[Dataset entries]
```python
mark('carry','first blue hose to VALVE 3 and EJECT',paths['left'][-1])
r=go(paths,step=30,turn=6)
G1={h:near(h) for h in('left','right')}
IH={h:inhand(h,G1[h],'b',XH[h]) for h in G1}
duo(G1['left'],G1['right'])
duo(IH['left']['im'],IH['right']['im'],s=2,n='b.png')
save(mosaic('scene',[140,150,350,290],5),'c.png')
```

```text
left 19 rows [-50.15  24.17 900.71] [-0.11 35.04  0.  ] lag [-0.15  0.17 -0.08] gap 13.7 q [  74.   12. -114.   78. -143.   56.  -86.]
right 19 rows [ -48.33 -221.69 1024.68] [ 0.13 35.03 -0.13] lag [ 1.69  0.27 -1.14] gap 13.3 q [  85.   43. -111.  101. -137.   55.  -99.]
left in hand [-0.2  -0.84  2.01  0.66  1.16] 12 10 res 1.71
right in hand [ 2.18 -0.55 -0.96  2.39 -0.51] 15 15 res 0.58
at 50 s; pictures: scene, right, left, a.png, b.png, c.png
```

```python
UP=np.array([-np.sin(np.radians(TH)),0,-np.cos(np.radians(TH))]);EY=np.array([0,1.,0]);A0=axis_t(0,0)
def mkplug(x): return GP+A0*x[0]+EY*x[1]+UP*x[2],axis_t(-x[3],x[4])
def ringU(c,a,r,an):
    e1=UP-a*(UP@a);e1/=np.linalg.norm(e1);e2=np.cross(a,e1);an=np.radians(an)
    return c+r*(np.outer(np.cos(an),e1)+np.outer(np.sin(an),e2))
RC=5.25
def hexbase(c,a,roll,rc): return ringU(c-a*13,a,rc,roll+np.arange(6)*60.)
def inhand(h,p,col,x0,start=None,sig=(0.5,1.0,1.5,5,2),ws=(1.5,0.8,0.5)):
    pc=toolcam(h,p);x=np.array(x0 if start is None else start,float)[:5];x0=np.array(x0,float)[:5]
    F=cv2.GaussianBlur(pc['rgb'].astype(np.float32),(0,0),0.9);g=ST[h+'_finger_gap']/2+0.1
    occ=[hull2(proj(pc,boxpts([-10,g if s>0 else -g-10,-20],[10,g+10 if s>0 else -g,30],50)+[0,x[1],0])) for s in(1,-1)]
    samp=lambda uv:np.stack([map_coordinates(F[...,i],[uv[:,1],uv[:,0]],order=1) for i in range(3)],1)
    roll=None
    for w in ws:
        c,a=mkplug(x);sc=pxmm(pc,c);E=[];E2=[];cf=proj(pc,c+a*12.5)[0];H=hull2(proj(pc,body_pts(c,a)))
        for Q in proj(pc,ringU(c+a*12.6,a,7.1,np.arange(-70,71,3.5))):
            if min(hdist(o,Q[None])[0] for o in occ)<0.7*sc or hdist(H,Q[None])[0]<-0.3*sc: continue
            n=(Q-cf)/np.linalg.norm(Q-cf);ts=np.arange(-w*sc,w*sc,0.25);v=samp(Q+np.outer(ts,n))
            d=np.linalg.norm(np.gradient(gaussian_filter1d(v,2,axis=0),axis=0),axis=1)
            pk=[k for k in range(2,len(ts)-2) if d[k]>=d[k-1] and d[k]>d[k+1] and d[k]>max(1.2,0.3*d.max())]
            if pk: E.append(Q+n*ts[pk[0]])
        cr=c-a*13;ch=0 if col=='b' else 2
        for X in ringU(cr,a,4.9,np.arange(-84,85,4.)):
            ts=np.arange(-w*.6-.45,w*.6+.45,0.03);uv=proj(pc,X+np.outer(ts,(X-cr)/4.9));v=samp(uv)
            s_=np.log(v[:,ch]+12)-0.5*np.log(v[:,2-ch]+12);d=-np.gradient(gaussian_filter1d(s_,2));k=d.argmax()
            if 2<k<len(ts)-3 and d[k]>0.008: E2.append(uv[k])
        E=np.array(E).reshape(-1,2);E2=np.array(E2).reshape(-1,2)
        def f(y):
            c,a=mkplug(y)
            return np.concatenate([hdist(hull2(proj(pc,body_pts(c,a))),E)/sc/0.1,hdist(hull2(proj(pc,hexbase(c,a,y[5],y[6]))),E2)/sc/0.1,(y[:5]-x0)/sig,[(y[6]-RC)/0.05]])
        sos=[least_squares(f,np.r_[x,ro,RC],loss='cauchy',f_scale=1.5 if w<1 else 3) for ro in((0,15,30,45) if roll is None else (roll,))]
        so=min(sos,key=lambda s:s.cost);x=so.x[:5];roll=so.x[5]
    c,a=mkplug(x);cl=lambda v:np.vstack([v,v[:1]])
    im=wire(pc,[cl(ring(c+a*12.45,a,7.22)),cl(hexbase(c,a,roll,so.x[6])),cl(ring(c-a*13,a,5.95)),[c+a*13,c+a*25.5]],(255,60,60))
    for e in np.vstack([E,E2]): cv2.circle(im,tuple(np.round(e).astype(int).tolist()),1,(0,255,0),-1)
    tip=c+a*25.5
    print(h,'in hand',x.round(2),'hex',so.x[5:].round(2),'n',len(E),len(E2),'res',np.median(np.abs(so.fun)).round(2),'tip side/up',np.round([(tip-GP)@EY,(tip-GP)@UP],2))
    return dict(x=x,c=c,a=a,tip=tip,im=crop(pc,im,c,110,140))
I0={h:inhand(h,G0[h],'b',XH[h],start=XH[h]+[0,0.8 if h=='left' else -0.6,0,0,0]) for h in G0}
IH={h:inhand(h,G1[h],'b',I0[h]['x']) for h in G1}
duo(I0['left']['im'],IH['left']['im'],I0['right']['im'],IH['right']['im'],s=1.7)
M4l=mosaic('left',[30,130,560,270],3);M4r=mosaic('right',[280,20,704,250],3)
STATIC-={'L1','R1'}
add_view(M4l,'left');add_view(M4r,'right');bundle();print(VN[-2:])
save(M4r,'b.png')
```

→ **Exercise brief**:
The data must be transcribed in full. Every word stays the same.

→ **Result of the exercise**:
```python
mark('carry','first blue hose to VALVE 3 and EJECT',paths['left'][-1])
r=go(paths,step=30,turn=6)
G1={h:near(h) for h in('left','right')}
IH={h:inhand(h,G1[h],'b',XH[h]) for h in G1}
duo(G1['left'],G1['right'])
duo(IH['left']['im'],IH['right']['im'],s=2,n='b.png')
save(mosaic('scene',[140,150,350,290],5),'c.png')
```

```text
left 19 rows [-50.15  24.17 900.71] [-0.11 35.04  0.  ] lag [-0.15  0.17 -0.08] gap 13.7 q [  74.   12. -114.   78. -143.   56.  -86.]
right 19 rows [ -48.33 -221.69 1024.68] [ 0.13 35.03 -0.13] lag [ 1.69  0.27 -1.14] gap 13.3 q [  85.   43. -111.  101. -137.   55.  -99.]
left in hand [-0.2  -0.84  2.01  0.66  1.16] 12 10 res 1.71
right in hand [ 2.18 -0.55 -0.96  2.39 -0.51] 15 15 res 0.58
at 50 s; pictures: scene, right, left, a.png, b.png, c.png
```

```python
UP=np.array([-np.sin(np.radians(TH)),0,-np.cos(np.radians(TH))]);EY=np.array([0,1.,0]);A0=axis_t(0,0)
def mkplug(x): return GP+A0*x[0]+EY*x[1]+UP*x[2],axis_t(-x[3],x[4])
def ringU(c,a,r,an):
    e1=UP-a*(UP@a);e1/=np.linalg.norm(e1);e2=np.cross(a,e1);an=np.radians(an)
    return c+r*(np.outer(np.cos(an),e1)+np.outer(np.sin(an),e2))
RC=5.25
def hexbase(c,a,roll,rc): return ringU(c-a*13,a,rc,roll+np.arange(6)*60.)
def inhand(h,p,col,x0,start=None,sig=(0.5,1.0,1.5,5,2),ws=(1.5,0.8,0.5)):
    pc=toolcam(h,p);x=np.array(x0 if start is None else start,float)[:5];x0=np.array(x0,float)[:5]
    F=cv2.GaussianBlur(pc['rgb'].astype(np.float32),(0,0),0.9);g=ST[h+'_finger_gap']/2+0.1
    occ=[hull2(proj(pc,boxpts([-10,g if s>0 else -g-10,-20],[10,g+10 if s>0 else -g,30],50)+[0,x[1],0])) for s in(1,-1)]
    samp=lambda uv:np.stack([map_coordinates(F[...,i],[uv[:,1],uv[:,0]],order=1) for i in range(3)],1)
    roll=None
    for w in ws:
        c,a=mkplug(x);sc=pxmm(pc,c);E=[];E2=[];cf=proj(pc,c+a*12.5)[0];H=hull2(proj(pc,body_pts(c,a)))
        for Q in proj(pc,ringU(c+a*12.6,a,7.1,np.arange(-70,71,3.5))):
            if min(hdist(o,Q[None])[0] for o in occ)<0.7*sc or hdist(H,Q[None])[0]<-0.3*sc: continue
            n=(Q-cf)/np.linalg.norm(Q-cf);ts=np.arange(-w*sc,w*sc,0.25);v=samp(Q+np.outer(ts,n))
            d=np.linalg.norm(np.gradient(gaussian_filter1d(v,2,axis=0),axis=0),axis=1)
            pk=[k for k in range(2,len(ts)-2) if d[k]>=d[k-1] and d[k]>d[k+1] and d[k]>max(1.2,0.3*d.max())]
            if pk: E.append(Q+n*ts[pk[0]])
        cr=c-a*13;ch=0 if col=='b' else 2
        for X in ringU(cr,a,4.9,np.arange(-84,85,4.)):
            ts=np.arange(-w*.6-.45,w*.6+.45,0.03);uv=proj(pc,X+np.outer(ts,(X-cr)/4.9));v=samp(uv)
            s_=np.log(v[:,ch]+12)-0.5*np.log(v[:,2-ch]+12);d=-np.gradient(gaussian_filter1d(s_,2));k=d.argmax()
            if 2<k<len(ts)-3 and d[k]>0.008: E2.append(uv[k])
        E=np.array(E).reshape(-1,2);E2=np.array(E2).reshape(-1,2)
        def f(y):
            c,a=mkplug(y)
            return np.concatenate([hdist(hull2(proj(pc,body_pts(c,a))),E)/sc/0.1,hdist(hull2(proj(pc,hexbase(c,a,y[5],y[6]))),E2)/sc/0.1,(y[:5]-x0)/sig,[(y[6]-RC)/0.05]])
        sos=[least_squares(f,np.r_[x,ro,RC],loss='cauchy',f_scale=1.5 if w<1 else 3) for ro in((0,15,30,45) if roll is None else (roll,))]
        so=min(sos,key=lambda s:s.cost);x=so.x[:5];roll=so.x[5]
    c,a=mkplug(x);cl=lambda v:np.vstack([v,v[:1]])
    im=wire(pc,[cl(ring(c+a*12.45,a,7.22)),cl(hexbase(c,a,roll,so.x[6])),cl(ring(c-a*13,a,5.95)),[c+a*13,c+a*25.5]],(255,60,60))
    for e in np.vstack([E,E2]): cv2.circle(im,tuple(np.round(e).astype(int).tolist()),1,(0,255,0),-1)
    tip=c+a*25.5
    print(h,'in hand',x.round(2),'hex',so.x[5:].round(2),'n',len(E),len(E2),'res',np.median(np.abs(so.fun)).round(2),'tip side/up',np.round([(tip-GP)@EY,(tip-GP)@UP],2))
    return dict(x=x,c=c,a=a,tip=tip,im=crop(pc,im,c,110,140))
I0={h:inhand(h,G0[h],'b',XH[h],start=XH[h]+[0,0.8 if h=='left' else -0.6,0,0,0]) for h in G0}
IH={h:inhand(h,G1[h],'b',I0[h]['x']) for h in G1}
duo(I0['left']['im'],IH['left']['im'],I0['right']['im'],IH['right']['im'],s=1.7)
M4l=mosaic('left',[30,130,560,270],3);M4r=mosaic('right',[280,20,704,250],3)
STATIC-={'L1','R1'}
add_view(M4l,'left');add_view(M4r,'right');bundle();print(VN[-2:])
save(M4r,'b.png')
```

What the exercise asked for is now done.